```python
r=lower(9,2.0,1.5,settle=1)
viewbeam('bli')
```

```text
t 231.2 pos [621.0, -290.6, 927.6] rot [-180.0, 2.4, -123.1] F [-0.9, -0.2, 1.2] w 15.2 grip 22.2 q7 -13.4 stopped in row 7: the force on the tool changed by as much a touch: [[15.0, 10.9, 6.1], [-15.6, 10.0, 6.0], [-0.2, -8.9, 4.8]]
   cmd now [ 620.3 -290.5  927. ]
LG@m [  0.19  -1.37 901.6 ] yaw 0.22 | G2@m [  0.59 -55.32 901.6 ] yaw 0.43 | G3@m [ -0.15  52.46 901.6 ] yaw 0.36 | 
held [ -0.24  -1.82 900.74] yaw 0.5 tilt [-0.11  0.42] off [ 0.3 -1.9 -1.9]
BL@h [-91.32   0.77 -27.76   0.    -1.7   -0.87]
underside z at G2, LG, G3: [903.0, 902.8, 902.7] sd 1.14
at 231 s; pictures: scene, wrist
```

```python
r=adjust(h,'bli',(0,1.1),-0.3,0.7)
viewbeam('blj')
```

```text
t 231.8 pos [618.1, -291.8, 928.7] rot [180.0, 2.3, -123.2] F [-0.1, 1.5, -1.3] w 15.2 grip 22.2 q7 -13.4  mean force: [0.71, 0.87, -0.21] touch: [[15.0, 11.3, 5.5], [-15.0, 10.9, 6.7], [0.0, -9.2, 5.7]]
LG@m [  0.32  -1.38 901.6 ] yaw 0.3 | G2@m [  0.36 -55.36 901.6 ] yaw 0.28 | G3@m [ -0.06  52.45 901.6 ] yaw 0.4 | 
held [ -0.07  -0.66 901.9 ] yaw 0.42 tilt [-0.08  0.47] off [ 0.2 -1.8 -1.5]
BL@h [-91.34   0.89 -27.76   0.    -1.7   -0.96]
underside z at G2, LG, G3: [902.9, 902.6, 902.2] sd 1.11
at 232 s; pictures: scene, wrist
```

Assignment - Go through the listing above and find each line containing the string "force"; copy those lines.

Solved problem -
t 231.2 pos [621.0, -290.6, 927.6] rot [-180.0, 2.4, -123.1] F [-0.9, -0.2, 1.2] w 15.2 grip 22.2 q7 -13.4 stopped in row 7: the force on the tool changed by as much a touch: [[15.0, 10.9, 6.1], [-15.6, 10.0, 6.0], [-0.2, -8.9, 4.8]]
t 231.8 pos [618.1, -291.8, 928.7] rot [180.0, 2.3, -123.2] F [-0.1, 1.5, -1.3] w 15.2 grip 22.2 q7 -13.4  mean force: [0.71, 0.87, -0.21] touch: [[15.0, 11.3, 5.5], [-15.0, 10.9, 6.7], [0.0, -9.2, 5.7]]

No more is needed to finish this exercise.